Genetic analysis in the present study identified a novel nonsense mutation (C.5G>A, p.W2X) in the exon 1 of GABRB3 Gene. Exon 1 and exon 1A of GABRB3 gene, along with exon 2–9, can generate alternative mRNA transcripts, from which 2 alternative signal peptide sequences are derived. These sequences encode 2 mature polypeptides, each of which exhibits a distinct signal peptide sequence with slight variations in N-terminal residues.^[8] The mutation may lead to the structural modification of the gamma-aminobutyric acid A receptor, subunit beta 3. Furthermore, several genetic epilepsies can appear because of GABAergic disinhibition.^[9] Previous studies regarding pediatric absence epilepsy have observed 3 missense mutations (c.31C>T; p.Pro11Ser), (c.44C>T; p.Ser15Phe), and (c.94G>A; p.Gly32Arg); all these were located in the exon 1A of GABRB3 gene, and they were predicted to cause hyperglycosylation of beta 3 subunit protein in GABA type A receptor and reduction of GABA-evoked currents, thereby resulting in absence seizures.^[8] In the current study, the mutation (C.5G>A, p.W2X) was found in the exon 1 which participates in the encoding of the beta-3 subunit (subtype 4) of the GABA type A receptor.
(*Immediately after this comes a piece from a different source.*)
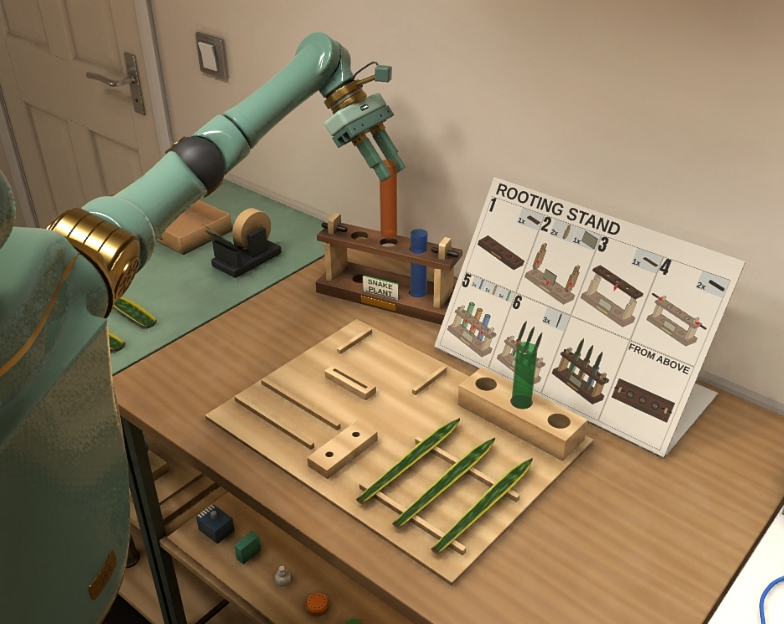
We speculated this mutation may alter the structure and cause dysfunction of GABA type A receptors and thus result in EOEE. Our Sanger sequencing showed the mutation has a maternal origin, indicating a potential inheritance of EOEE. The nonsense mutation was inherited from the patient's unaffected mother, and similar cases were reported in literature.^[9] The phenomenon casts some doubts on the role of the variant in the etiology of the patient’ disease. It may be interpreted that by the loss of 1 allele in the patient, either it is not associated with the disease or does not show full penetrance.^[9] However, due to the rarity of GABRB3-related EOEE, the definitive phenotype–genotype correlation between GABRB3 mutation and EOEE is yet to be delineated, and much further studies including functional verifications are needed.
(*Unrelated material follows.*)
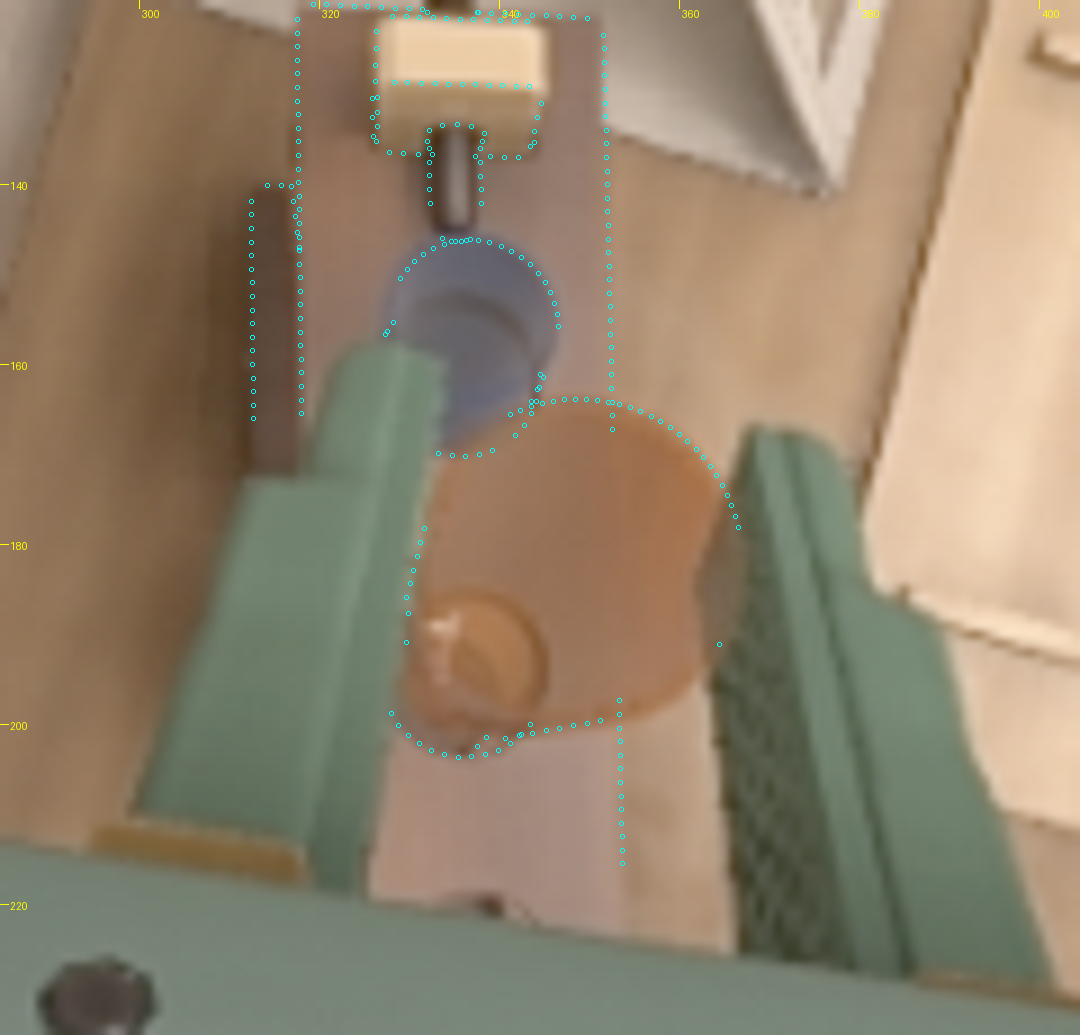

Moreover, we used clonazepam—a benzodiazepine derivative that binds to GABA type A receptors and increases the inhibitory effect of the neurotransmitter GABA^[10] —to treat the patient and achieved a favorable control, which also supported the GABRB3-related mechanism involved in the development of EOEE. Clonazepam has been widely used in the treatment of various epileptic syndromes; nevertheless, to our knowledge, this is the first attempt to use this agent in the patient with GABRB3-related EOEE.